Натти Бумпо рассказывал о городе Роттердаме, где ему однажды пришлось побывать. Потом, по ассоциации, он заговорил о художнике Рембрандте, жившем в городе Амстердаме, и о Ван Гоге, жившем не в Амстердаме, но тоже художнике. От Ван Гога он перешел к Вану Клиберну, уже не художнику, а музыканту из штата Луизиана, затем еще к кому-то, не музыканту, но тоже из этого штата. От Александрии в штате Луизиана он перешел к Александрии в штате Вирджиния, затем к Александрии европейской, Александрии африканской и Александрии австралийской. И так, за короткое время, он набросал общую картину земли и проживающего на ней человечества.
Под грузом всех этих Александрии сосед Бабуин свалился на землю вместо банана. Он извинился, спросил, а почему, собственно, так одинаково называются такие разные города, и, не получив вразумительного ответа, полез обратно на дерево.
- Что же касается способности человека одним усилием воли влиять на радиоактивный распад, - развивал репортер еще одну смежную проблему, - то профессор Шовен говорит по этому поводу следующее…

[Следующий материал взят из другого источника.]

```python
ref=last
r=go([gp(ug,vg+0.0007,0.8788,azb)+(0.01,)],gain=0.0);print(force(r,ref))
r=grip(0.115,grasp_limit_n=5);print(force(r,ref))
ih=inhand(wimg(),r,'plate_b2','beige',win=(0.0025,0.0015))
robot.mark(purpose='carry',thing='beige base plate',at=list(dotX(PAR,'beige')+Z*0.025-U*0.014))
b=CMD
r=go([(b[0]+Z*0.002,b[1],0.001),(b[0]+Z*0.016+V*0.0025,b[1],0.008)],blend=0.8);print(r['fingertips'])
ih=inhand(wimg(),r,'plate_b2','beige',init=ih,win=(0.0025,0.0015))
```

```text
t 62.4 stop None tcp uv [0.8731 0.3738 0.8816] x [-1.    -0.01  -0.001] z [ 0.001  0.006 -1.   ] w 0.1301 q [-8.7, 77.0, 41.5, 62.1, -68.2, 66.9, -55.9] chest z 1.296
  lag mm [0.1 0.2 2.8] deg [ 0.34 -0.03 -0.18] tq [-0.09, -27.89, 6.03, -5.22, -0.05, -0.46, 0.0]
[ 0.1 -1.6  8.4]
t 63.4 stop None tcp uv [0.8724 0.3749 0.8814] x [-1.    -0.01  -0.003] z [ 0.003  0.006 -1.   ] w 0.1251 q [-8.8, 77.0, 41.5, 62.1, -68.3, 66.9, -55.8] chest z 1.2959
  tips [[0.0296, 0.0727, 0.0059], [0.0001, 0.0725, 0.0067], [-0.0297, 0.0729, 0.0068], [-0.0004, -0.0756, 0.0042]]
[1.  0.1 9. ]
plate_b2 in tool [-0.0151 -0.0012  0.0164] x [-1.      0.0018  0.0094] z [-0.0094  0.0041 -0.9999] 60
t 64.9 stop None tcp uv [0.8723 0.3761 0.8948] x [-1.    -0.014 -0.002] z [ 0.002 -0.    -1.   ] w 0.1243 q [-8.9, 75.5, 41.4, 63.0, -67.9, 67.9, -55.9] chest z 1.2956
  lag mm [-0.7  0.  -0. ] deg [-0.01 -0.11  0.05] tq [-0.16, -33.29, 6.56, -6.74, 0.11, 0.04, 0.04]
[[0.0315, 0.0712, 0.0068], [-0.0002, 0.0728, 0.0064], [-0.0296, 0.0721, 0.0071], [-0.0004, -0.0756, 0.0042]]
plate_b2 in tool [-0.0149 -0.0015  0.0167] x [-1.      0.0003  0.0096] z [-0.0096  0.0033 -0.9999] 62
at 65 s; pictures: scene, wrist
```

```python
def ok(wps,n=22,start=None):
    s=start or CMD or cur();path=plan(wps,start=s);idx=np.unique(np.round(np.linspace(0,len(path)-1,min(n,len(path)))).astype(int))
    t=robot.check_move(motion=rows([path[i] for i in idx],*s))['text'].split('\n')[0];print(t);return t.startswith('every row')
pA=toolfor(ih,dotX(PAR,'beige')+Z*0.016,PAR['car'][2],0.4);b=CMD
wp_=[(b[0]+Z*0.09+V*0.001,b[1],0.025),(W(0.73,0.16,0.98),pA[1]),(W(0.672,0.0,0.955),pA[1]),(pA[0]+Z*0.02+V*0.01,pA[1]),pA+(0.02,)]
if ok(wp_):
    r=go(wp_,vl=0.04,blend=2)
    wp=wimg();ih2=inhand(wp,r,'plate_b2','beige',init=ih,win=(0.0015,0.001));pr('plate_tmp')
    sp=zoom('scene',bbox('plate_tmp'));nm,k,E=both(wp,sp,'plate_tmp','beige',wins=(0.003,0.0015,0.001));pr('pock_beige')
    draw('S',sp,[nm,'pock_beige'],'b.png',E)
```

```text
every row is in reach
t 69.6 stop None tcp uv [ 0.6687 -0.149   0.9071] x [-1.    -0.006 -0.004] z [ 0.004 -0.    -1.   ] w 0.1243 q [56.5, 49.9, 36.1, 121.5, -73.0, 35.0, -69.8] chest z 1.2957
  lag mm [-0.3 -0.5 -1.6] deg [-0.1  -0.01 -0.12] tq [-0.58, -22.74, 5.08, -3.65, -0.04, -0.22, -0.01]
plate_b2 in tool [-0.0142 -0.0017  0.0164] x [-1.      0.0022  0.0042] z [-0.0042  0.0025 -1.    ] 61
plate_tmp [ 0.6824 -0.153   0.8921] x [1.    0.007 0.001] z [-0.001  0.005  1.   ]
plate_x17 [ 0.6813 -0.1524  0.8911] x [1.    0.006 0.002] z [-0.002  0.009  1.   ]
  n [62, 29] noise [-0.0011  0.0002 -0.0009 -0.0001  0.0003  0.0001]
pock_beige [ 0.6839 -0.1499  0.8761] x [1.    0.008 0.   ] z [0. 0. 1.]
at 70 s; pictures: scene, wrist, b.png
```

Профессор Гамадрил так и не вернулся в тот день, и на следующий день он тоже не вернулся. Как выяснилось потом, он гостил где-то у дальнего родственника, в то время как его собственный гость был предоставлен чужим заботам. Это не было профессорской рассеянностью или бестактностью, как принято считать в цивилизованном мире, - просто профессор на минуту забыл о своем госте и вспомнил о родственнике, и в ту же минуту отправился к нему, чтобы вернуться через неделю.

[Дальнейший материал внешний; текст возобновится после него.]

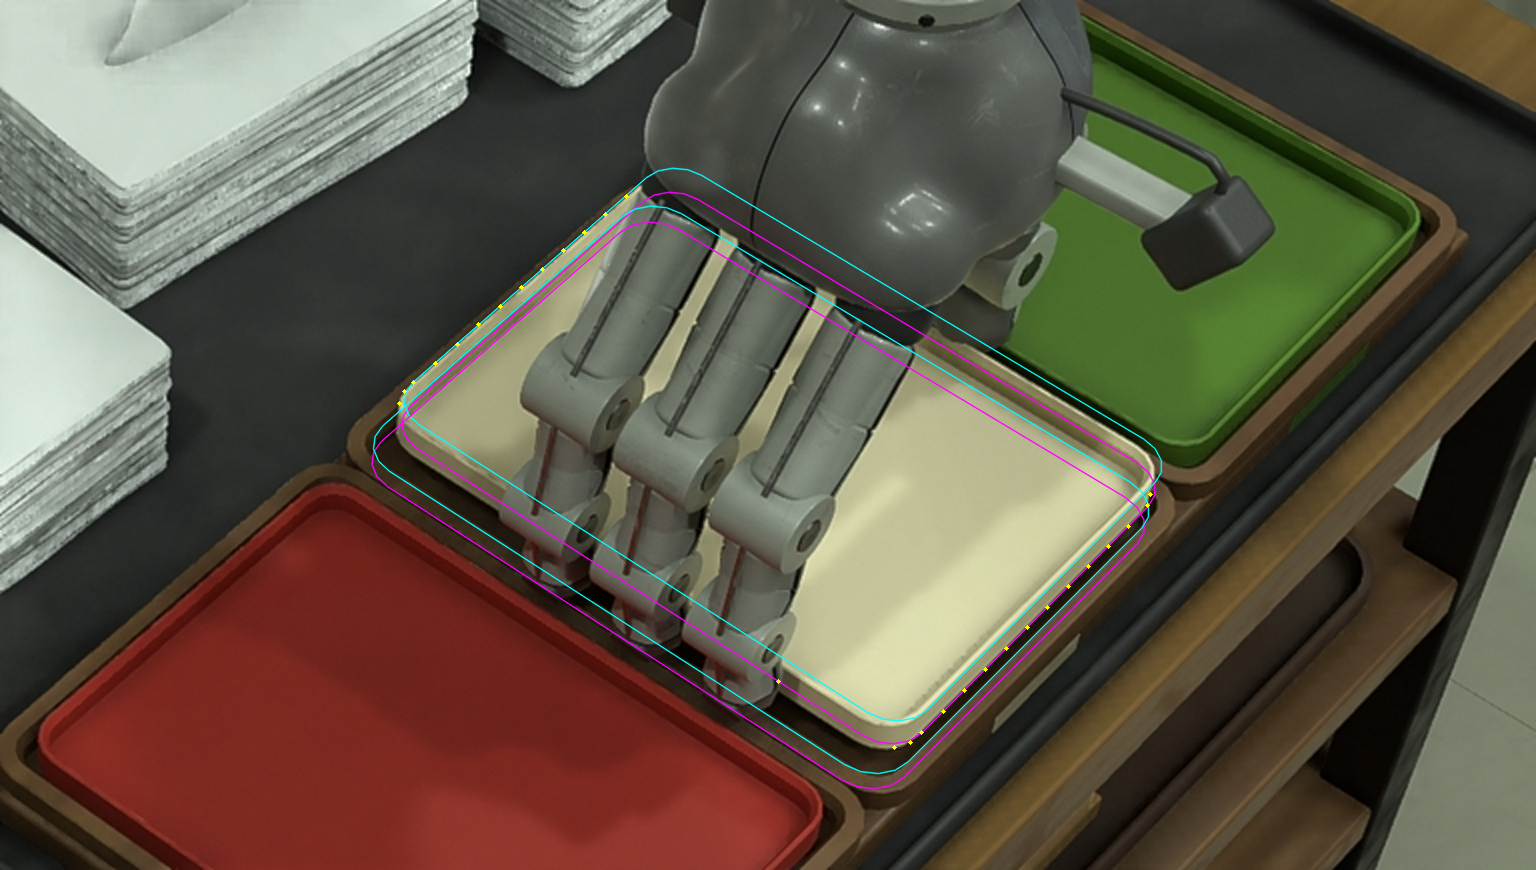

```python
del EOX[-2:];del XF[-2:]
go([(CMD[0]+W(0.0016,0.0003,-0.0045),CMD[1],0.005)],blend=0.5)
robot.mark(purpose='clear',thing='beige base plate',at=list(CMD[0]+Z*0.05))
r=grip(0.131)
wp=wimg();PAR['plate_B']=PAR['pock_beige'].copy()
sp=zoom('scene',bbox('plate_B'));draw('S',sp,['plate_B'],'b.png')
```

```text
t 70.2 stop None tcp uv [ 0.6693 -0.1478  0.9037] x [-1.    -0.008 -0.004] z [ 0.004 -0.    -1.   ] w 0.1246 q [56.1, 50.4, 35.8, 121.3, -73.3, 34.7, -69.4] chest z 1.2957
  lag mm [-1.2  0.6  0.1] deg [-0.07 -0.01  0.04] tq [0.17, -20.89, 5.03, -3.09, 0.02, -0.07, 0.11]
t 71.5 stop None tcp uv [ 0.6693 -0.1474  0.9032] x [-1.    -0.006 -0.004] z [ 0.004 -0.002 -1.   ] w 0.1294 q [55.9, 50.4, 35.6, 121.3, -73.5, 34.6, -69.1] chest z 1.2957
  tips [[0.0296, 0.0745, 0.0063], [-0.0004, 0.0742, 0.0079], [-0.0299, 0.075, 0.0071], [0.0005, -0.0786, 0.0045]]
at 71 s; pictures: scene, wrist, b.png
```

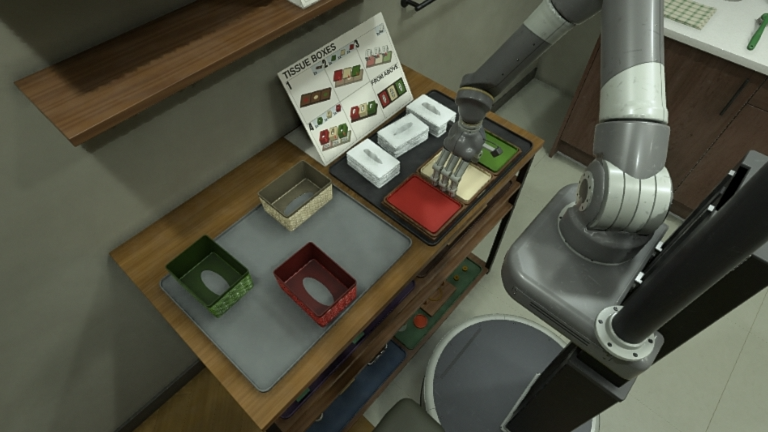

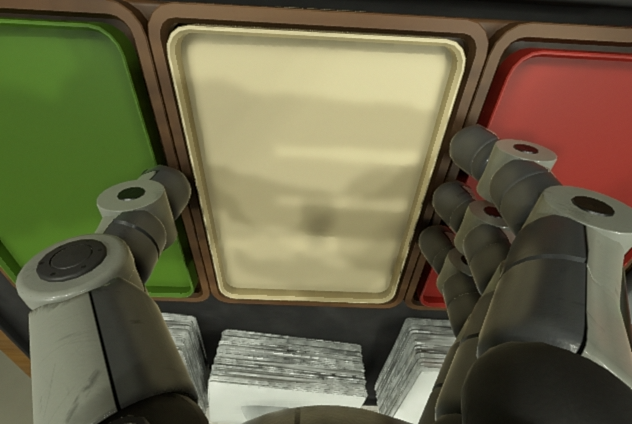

Для соседа Бабуина это была беспокойная неделя, потому что ему приходилось кормить профессоровых гостей, которые вели внизу общеобразовательные беседы. Для Натти Бумпо это была неделя отдыха от всяких забот. Он дышал свежим воздухом, ел бананы и беседовал с Чакмой, поражая ее своей эрудицией, которой бы хватило на целую газетную подшивку. А для нее, для Чакмы, эта неделя была новой жизнью, вторым рождением, той эволюцией, на которую в других условиях потребовались многие тысячи лет. И хотя черты ее, с точки зрения общепринятых норм, все еще продолжали оставаться неправильными, образ мыслей ее уже вполне соответствовал этим нормам.
- Как жаль, что у нас не ходят троллейбусы! - говорила она на третий день.
- Конечно, Матисс интересней, чем Сезанн, - говорила она на пятый.